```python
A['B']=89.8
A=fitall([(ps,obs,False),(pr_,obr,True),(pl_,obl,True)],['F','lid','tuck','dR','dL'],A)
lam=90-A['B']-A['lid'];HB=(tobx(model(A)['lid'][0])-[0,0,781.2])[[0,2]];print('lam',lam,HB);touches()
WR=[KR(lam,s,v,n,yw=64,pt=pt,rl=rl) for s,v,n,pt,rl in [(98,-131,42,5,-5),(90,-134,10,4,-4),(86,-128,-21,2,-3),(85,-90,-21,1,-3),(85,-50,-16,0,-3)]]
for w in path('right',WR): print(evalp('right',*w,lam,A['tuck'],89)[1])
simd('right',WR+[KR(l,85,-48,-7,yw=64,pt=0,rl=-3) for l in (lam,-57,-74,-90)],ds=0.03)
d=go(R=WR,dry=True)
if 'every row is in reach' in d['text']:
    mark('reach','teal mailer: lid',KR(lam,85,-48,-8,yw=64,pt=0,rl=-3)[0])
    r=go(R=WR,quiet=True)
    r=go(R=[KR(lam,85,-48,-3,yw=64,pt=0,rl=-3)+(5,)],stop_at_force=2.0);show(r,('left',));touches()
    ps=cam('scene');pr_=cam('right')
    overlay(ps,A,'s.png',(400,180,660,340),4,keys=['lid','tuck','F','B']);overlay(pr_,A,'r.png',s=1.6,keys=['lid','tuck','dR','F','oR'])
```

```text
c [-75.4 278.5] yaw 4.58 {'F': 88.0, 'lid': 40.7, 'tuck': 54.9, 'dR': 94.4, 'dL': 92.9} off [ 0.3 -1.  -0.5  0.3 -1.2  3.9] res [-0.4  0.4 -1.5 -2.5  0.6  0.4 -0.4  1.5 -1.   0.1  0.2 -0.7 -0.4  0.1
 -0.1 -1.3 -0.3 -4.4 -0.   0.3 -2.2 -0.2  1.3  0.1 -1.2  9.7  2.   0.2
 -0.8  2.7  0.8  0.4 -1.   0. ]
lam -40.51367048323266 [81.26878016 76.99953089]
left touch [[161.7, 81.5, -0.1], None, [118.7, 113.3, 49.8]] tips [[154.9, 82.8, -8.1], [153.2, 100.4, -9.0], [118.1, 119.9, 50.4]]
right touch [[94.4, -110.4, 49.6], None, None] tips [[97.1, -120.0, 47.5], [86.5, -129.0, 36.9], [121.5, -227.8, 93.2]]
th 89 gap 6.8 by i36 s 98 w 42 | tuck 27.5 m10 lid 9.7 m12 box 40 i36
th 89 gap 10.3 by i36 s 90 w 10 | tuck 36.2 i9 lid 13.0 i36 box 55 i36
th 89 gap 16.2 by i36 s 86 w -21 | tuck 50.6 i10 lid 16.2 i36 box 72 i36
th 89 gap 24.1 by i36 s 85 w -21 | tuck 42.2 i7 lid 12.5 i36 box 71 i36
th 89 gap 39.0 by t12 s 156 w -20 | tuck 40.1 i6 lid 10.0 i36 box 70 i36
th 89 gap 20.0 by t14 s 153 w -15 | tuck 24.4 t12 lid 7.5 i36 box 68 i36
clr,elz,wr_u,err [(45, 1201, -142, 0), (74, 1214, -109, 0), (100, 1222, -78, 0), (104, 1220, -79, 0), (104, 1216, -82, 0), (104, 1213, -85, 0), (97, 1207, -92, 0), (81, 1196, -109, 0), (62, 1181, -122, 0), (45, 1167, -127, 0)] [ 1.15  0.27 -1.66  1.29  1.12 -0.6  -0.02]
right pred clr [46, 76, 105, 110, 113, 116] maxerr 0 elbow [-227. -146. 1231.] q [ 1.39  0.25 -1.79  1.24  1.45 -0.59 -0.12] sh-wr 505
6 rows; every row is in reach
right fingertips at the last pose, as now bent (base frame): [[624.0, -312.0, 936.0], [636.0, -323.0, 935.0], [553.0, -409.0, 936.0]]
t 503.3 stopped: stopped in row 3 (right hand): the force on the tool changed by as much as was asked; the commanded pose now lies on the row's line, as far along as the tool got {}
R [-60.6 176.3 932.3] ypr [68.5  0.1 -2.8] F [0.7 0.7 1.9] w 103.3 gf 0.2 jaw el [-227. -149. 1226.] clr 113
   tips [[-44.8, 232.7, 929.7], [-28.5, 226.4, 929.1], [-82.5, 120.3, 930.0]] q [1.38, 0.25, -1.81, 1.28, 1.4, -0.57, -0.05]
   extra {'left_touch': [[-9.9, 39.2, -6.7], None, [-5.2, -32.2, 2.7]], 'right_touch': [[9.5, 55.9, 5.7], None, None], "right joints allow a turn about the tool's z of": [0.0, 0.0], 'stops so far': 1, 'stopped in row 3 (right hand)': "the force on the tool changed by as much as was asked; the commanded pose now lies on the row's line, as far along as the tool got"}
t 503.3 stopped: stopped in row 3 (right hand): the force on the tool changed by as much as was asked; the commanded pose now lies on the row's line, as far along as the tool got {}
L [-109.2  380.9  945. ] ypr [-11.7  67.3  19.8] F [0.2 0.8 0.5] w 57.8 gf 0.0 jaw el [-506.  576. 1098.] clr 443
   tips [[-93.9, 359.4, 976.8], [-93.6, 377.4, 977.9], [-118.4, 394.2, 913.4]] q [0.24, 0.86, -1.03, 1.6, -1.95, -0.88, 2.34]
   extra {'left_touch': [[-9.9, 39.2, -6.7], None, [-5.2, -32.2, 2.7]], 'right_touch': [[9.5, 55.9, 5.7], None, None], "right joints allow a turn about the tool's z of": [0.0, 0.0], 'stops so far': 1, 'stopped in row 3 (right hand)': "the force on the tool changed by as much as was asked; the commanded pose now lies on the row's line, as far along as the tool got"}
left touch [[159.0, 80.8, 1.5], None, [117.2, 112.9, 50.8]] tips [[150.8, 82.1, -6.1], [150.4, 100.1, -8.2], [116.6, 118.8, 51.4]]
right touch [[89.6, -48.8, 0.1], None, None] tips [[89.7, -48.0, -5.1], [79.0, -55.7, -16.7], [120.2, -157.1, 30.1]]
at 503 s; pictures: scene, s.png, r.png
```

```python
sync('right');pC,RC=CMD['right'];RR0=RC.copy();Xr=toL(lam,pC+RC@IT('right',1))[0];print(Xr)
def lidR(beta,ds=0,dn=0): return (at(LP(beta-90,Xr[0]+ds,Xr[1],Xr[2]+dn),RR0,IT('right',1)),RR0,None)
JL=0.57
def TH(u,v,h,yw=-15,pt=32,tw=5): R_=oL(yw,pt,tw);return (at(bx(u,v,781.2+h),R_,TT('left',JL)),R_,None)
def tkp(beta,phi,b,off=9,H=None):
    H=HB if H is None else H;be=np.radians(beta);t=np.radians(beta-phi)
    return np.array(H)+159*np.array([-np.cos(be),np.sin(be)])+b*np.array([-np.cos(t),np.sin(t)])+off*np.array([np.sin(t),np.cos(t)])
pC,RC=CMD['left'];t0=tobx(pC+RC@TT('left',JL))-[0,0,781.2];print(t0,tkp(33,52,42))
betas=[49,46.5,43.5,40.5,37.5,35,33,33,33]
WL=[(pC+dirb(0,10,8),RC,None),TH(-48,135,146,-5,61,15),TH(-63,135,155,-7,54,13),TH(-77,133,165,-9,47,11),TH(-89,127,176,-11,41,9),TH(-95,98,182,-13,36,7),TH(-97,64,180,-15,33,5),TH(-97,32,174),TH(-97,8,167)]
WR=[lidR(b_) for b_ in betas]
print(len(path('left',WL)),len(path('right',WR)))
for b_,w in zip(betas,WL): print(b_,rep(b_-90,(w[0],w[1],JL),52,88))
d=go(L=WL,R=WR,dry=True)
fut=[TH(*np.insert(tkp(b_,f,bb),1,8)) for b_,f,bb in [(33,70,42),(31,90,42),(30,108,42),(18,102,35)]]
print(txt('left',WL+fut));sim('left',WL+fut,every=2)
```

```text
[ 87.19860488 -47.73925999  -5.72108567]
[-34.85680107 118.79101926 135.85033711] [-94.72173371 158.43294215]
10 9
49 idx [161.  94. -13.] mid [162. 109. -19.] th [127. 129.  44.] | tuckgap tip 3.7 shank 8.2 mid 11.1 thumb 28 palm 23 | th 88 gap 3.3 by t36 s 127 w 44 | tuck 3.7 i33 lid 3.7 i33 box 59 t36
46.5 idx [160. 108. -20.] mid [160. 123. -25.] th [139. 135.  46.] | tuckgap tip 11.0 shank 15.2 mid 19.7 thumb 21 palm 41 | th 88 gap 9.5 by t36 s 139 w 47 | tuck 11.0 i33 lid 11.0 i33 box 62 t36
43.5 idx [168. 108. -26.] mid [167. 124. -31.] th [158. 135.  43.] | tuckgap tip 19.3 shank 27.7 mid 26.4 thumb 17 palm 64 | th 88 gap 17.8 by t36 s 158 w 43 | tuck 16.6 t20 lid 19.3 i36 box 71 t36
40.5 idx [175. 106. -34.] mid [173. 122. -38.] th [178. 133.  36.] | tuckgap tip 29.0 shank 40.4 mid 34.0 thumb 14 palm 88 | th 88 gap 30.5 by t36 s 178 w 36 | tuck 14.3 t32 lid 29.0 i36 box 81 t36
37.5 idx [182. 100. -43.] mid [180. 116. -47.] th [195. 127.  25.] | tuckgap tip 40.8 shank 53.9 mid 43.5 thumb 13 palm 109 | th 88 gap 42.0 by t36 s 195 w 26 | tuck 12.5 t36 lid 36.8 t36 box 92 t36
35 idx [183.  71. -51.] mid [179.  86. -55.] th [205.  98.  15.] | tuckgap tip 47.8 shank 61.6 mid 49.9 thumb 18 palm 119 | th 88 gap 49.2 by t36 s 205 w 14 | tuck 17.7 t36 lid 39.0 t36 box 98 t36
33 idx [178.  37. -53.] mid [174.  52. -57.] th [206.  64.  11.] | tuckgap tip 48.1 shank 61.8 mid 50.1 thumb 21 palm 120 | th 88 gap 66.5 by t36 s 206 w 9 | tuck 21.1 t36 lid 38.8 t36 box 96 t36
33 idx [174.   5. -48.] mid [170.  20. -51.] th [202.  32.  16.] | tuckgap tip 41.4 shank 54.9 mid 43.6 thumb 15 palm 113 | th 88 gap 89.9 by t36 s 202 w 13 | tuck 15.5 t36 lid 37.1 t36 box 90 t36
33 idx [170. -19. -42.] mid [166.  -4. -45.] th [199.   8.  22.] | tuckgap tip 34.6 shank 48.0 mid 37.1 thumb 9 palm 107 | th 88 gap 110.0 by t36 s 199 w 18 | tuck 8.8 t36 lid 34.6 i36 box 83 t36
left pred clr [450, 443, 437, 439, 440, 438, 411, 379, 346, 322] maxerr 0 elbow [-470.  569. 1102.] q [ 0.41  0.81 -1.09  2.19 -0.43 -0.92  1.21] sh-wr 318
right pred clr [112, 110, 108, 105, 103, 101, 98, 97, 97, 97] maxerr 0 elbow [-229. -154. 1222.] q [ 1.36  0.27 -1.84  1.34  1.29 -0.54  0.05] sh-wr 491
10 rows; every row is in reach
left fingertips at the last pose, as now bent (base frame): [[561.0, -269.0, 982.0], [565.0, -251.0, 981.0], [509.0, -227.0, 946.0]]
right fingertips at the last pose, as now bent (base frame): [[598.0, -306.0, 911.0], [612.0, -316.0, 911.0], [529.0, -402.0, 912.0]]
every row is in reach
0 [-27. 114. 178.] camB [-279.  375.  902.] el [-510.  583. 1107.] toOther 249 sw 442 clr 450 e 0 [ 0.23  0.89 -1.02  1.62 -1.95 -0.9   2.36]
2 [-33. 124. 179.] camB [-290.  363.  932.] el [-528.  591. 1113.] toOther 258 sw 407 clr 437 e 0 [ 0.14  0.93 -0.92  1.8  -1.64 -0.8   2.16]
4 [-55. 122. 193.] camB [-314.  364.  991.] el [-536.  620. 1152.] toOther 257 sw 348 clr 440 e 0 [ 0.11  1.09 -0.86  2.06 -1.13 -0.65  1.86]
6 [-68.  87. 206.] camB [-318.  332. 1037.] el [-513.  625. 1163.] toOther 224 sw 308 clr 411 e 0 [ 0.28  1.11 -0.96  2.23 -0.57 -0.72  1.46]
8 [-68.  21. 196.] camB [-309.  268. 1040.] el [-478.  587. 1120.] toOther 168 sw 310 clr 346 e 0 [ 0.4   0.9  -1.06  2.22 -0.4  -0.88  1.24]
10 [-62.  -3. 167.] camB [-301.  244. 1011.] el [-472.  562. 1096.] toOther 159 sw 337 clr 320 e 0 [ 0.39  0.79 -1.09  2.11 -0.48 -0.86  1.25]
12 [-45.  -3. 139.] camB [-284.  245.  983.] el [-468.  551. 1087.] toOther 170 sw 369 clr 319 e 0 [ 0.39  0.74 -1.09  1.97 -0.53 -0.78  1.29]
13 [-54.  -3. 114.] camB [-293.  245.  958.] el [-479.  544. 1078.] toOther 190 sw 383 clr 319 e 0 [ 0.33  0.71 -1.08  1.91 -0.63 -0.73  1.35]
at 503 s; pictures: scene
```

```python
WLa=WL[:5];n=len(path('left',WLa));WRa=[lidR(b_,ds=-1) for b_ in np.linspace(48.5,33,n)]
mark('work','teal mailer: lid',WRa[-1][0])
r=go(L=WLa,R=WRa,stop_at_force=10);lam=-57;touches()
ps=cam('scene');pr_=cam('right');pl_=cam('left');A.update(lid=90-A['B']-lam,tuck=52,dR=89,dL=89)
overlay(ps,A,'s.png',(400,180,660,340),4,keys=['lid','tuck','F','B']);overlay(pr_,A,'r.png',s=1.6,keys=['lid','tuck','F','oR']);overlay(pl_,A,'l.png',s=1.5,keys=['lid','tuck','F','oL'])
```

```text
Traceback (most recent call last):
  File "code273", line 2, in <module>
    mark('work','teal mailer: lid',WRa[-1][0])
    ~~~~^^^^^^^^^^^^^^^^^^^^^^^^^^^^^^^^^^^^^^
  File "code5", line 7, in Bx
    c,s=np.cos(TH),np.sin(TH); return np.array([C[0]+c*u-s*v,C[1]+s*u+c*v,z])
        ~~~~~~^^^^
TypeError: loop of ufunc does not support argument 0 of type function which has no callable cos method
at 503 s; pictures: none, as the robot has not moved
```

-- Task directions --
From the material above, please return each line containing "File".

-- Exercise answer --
  File "code273", line 2, in <module>
  File "code5", line 7, in Bx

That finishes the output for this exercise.